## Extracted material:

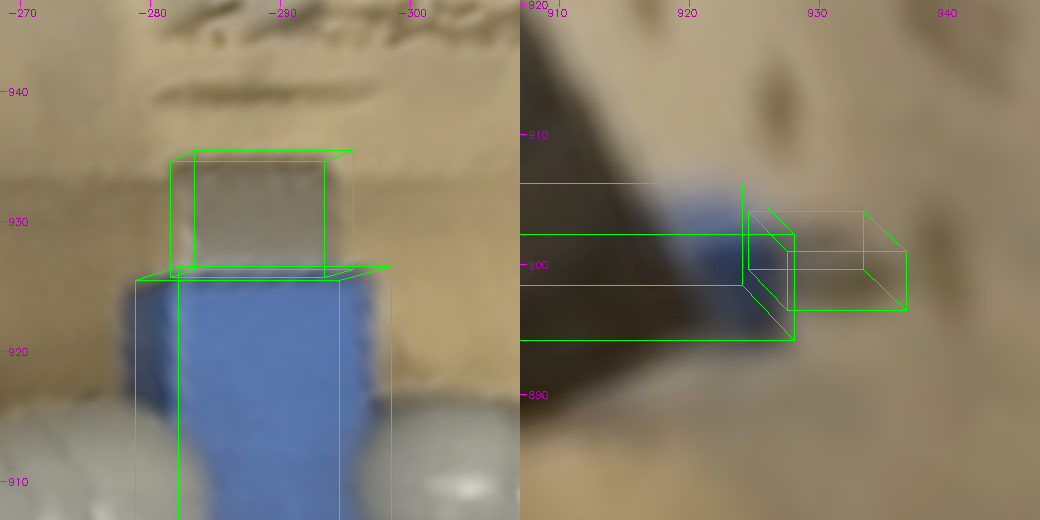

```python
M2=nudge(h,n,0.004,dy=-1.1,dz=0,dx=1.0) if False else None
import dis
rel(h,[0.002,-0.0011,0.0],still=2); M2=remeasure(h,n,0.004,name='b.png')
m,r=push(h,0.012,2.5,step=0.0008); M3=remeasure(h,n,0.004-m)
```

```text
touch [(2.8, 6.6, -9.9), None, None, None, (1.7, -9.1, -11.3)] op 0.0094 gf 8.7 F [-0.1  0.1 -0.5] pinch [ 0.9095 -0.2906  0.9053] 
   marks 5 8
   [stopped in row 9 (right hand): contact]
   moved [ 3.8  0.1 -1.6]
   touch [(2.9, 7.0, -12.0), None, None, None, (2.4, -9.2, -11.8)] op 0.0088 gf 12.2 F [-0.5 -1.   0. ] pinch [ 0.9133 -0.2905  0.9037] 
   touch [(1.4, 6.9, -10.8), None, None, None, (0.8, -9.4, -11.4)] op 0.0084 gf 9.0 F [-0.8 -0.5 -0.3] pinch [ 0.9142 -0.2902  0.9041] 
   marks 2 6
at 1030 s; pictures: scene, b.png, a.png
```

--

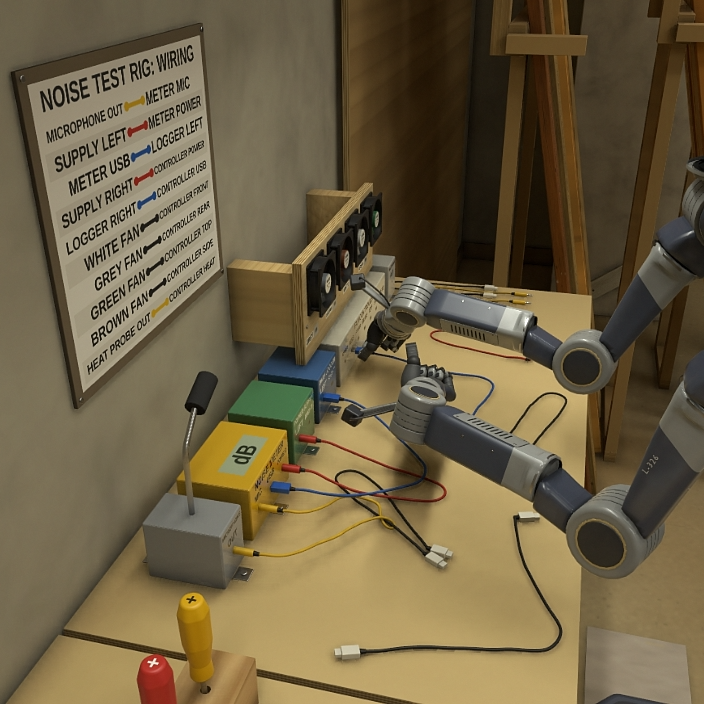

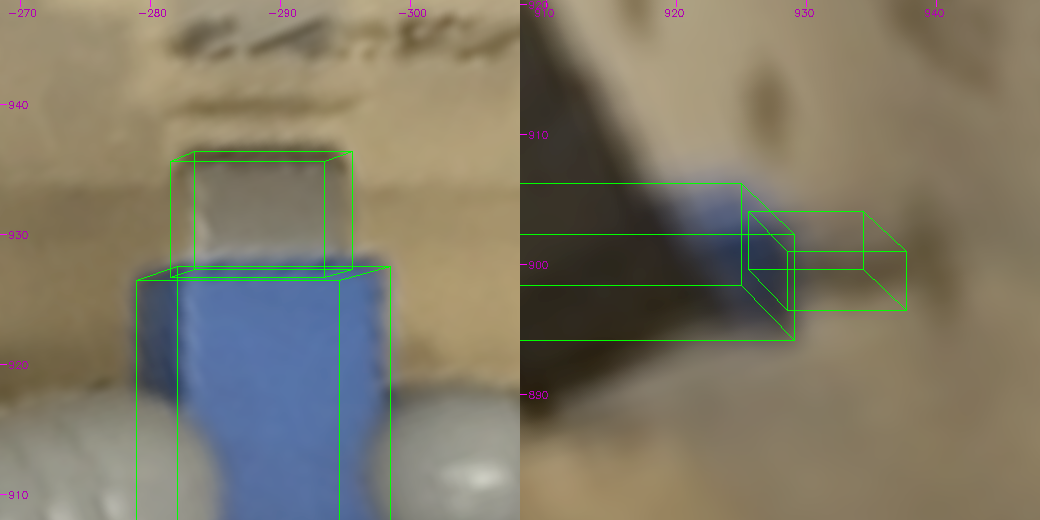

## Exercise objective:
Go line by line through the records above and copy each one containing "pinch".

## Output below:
touch [(2.8, 6.6, -9.9), None, None, None, (1.7, -9.1, -11.3)] op 0.0094 gf 8.7 F [-0.1  0.1 -0.5] pinch [ 0.9095 -0.2906  0.9053] 
   touch [(2.9, 7.0, -12.0), None, None, None, (2.4, -9.2, -11.8)] op 0.0088 gf 12.2 F [-0.5 -1.   0. ] pinch [ 0.9133 -0.2905  0.9037] 
   touch [(1.4, 6.9, -10.8), None, None, None, (0.8, -9.4, -11.4)] op 0.0084 gf 9.0 F [-0.8 -0.5 -0.3] pinch [ 0.9142 -0.2902  0.9041] 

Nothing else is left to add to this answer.